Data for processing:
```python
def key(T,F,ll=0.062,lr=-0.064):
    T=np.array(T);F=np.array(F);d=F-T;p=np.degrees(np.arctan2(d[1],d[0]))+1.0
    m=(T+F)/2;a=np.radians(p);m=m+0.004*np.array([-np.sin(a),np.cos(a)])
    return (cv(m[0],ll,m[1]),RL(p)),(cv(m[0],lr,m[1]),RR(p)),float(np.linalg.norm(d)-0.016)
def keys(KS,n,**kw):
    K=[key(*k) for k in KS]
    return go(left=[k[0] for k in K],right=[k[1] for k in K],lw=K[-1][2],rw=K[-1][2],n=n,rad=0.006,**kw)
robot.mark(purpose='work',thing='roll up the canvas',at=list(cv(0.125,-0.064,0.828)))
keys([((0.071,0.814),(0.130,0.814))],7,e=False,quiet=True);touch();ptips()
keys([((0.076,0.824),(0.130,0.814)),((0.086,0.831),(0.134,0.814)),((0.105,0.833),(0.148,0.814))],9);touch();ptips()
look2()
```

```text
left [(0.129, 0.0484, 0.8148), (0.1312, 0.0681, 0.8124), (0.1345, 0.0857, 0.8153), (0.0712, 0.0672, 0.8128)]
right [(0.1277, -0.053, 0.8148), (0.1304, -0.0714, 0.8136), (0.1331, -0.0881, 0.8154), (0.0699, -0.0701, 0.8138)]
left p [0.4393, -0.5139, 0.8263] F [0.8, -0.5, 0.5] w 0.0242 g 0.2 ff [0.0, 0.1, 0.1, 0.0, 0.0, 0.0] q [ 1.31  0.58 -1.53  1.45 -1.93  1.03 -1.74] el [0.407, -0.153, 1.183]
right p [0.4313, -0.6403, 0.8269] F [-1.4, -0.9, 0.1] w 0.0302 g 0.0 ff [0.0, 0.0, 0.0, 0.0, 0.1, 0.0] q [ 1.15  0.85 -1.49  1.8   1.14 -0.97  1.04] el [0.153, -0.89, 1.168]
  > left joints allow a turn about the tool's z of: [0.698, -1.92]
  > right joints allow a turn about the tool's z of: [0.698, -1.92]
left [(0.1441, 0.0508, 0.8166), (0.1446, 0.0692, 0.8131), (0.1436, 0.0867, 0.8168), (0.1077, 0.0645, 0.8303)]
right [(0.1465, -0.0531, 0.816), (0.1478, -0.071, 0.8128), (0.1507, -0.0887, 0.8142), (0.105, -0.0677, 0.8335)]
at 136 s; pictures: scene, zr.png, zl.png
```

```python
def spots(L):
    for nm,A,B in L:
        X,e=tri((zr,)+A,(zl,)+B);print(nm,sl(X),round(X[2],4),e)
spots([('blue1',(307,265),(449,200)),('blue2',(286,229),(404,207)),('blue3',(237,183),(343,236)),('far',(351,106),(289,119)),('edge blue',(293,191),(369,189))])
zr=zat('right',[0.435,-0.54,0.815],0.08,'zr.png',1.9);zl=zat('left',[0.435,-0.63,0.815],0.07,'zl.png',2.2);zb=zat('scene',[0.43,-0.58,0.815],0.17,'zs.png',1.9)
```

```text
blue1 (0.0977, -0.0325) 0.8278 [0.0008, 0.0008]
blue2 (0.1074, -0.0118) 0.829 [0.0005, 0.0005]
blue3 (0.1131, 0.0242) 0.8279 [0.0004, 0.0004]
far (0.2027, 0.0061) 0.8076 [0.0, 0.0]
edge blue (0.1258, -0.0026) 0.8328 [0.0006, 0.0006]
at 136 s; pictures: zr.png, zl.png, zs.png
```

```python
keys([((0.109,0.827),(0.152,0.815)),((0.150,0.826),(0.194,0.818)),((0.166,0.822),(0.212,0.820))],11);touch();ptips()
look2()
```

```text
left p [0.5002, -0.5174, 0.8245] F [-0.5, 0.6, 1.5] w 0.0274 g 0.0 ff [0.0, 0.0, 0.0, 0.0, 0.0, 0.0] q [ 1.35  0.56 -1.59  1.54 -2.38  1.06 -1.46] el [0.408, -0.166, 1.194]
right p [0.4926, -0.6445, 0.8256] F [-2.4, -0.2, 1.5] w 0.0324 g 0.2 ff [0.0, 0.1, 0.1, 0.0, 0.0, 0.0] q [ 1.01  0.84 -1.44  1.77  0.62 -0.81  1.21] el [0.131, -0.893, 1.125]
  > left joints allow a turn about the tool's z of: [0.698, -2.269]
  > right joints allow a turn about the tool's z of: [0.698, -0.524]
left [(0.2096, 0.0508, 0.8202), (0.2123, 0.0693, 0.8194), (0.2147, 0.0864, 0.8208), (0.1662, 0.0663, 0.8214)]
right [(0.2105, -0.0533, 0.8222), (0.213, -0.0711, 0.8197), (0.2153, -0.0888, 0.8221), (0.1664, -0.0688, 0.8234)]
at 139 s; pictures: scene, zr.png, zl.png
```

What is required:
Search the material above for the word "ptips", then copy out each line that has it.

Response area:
keys([((0.071,0.814),(0.130,0.814))],7,e=False,quiet=True);touch();ptips()
keys([((0.076,0.824),(0.130,0.814)),((0.086,0.831),(0.134,0.814)),((0.105,0.833),(0.148,0.814))],9);touch();ptips()
keys([((0.109,0.827),(0.152,0.815)),((0.150,0.826),(0.194,0.818)),((0.166,0.822),(0.212,0.820))],11);touch();ptips()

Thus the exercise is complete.